C’est cette même fidélité à l’alliance que Jésus défend lorsqu’il chasse les marchands du Temple. Il aurait pu se fendre d’une simple parole critique au sujet de la présence de ces marchands dans l’enceinte du Temple. Mais non ; au lieu de cela, il fit un fouet avec des cordes, et les chassa tous du Temple. Cela a dû marquer les esprits, pour sûr. Le geste qu’il pose ainsi, il ne le fait pas pour lui ; il le fait pour ces petits qui ne peuvent qu’être choqués par ces trafics ; il le fait pour rappeler à tous que le Temple, c’est la maison de Dieu, le signe de sa présence au milieu de son peuple. Le peuple doit en être conscient en tant que peuple choisi ; et chacun de ses membres doit en être conscient au point de se sentir concerné par ce qui se vit là. Tous ensemble, et chacun individuellement, auraient dû comprendre spontanément, pourquoi Jésus a posé ce geste violent.
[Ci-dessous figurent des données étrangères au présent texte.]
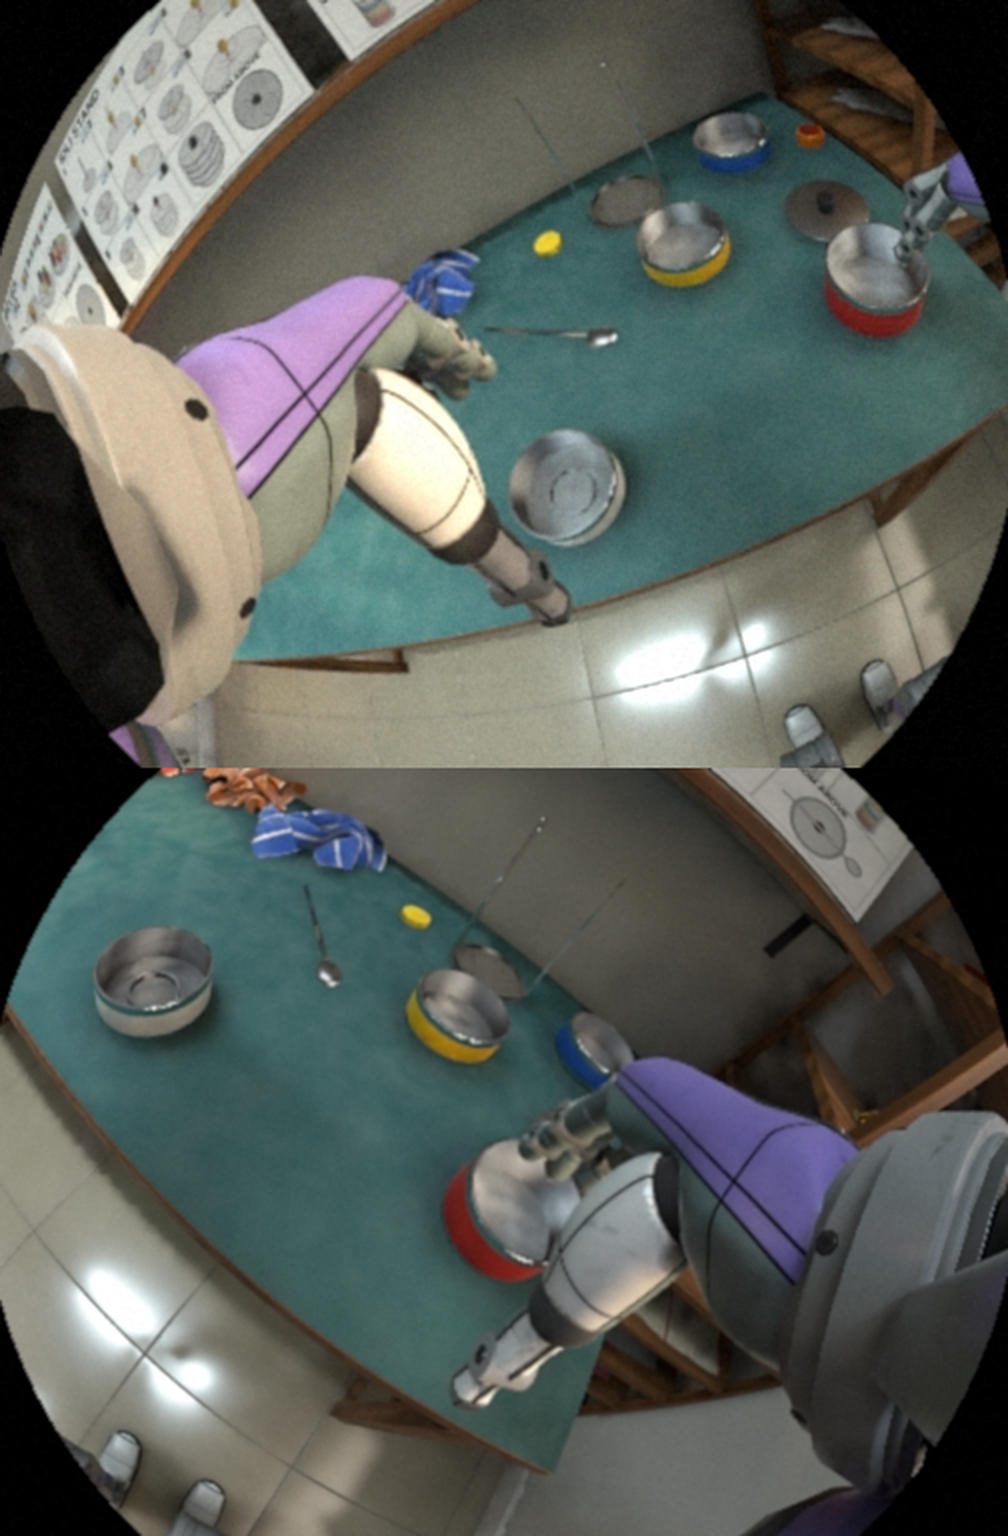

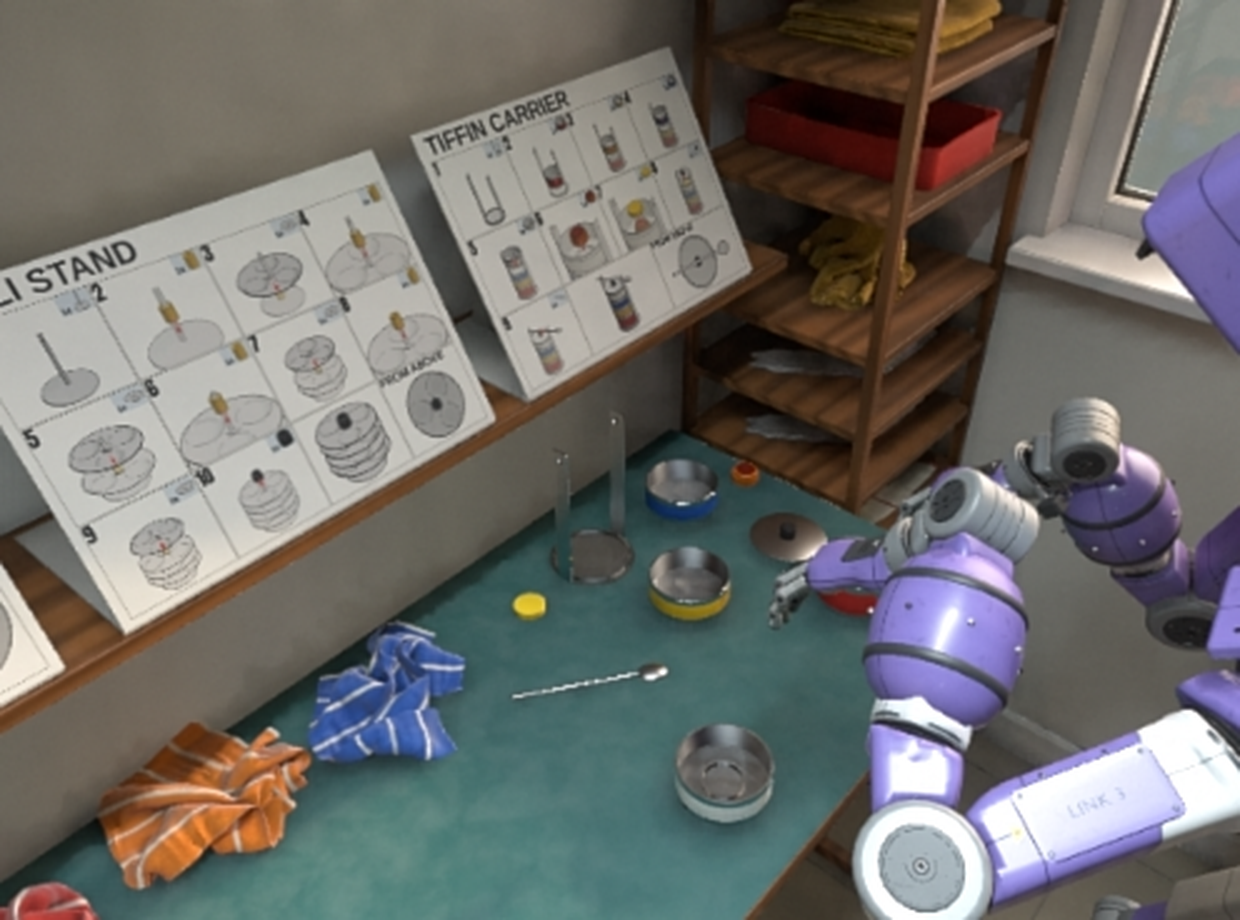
Mais force est de constater que certains s’accommodaient de ce trafic puisqu’ils interpellent Jésus : Quel signe peux-tu nous donner pour agir ainsi ? Autrement dit, de quel droit fais-tu cela ? Il le fait au nom du droit qu’à chacun, dans le peuple de Dieu, de reprendre son frère quand il est dans l’erreur. Ce qui fait que chacun aurait pu, chacun aurait dû réagir, et depuis longtemps, comme Jésus devant cette présence incongrue des marchands dans le Temple. Quand collectivement le peuple admet quelque chose qui est mal, le juste, perdu dans ce peuple, ne peut se taire, ne peut accepter et doit dénoncer, sous peine de se rendre complice de ce mal. Il ne doit être étonnant pour personne que Jésus, le Juste parmi les justes, remette les choses dans l’ordre qui convient au lieu. Il est ainsi fidèle à sa mission qui est d’inviter tous et chacun à la conversion. 
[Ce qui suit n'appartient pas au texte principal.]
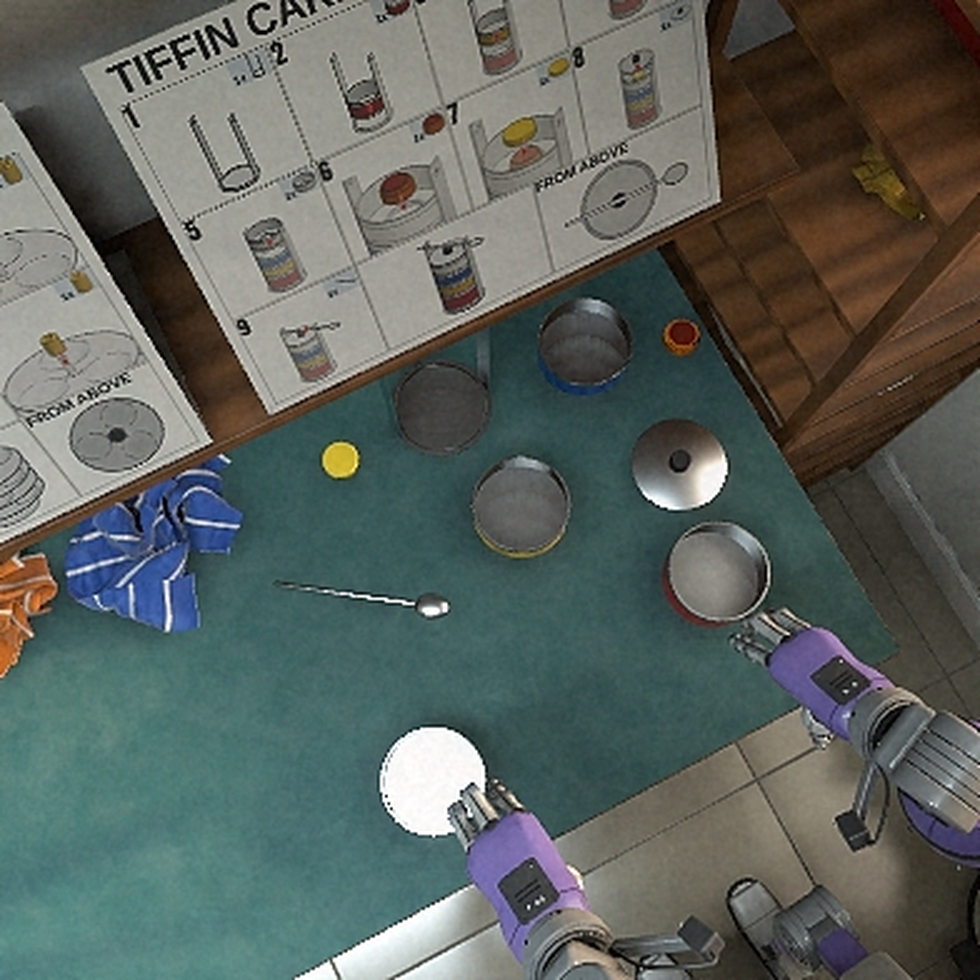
En relisant ces textes, nous sommes interrogés sur notre fidélité à l’alliance que Dieu a conclue avec nous en Jésus, mort et ressuscité. Comme l’alliance avec Moïse, cette nouvelle Alliance en son sang, appelle une fidélité personnelle de chaque croyant, mais aussi une fidélité de l’Eglise à sa mission, Eglise dont nous sommes membres. Quand quelque chose ne me plaît pas dans cette Eglise, je ne peux pas juste dire que l’Eglise, c’est les autres, comprenez le pape, les évêques, les prêtres et les diacres. Je ne peux pas dire : Jésus, oui ; l’Eglise, non. Je suis attaché à Jésus par l’Eglise qui me le fait connaître et qui essaie, malgré l’imperfection de ses membres, de témoigner de Lui, de son amour et de sa miséricorde. Nous sommes l’Eglise, pour reprendre ce titre qu’un groupe de chrétiens s’est donné. Oui, mais nous sommes l’Eglise dans chacun de ses aspects, les bons comme les mauvais. Nous sommes l’Eglise sainte, parce que Dieu est Saint et nous appelle à partager sa sainteté. Mais nous sommes aussi l’Eglise pécheresse parce que, collectivement et individuellement, nous ne sommes pas encore parfaits comme Dieu est parfait. Que l’écoute renouvelée de la Parole de Dieu et la communion à son Eucharistie nous donnent d’approfondir notre fidélité à Dieu… qui nous est toujours fidèle, que nous soyons saints ou pécheurs. Amen.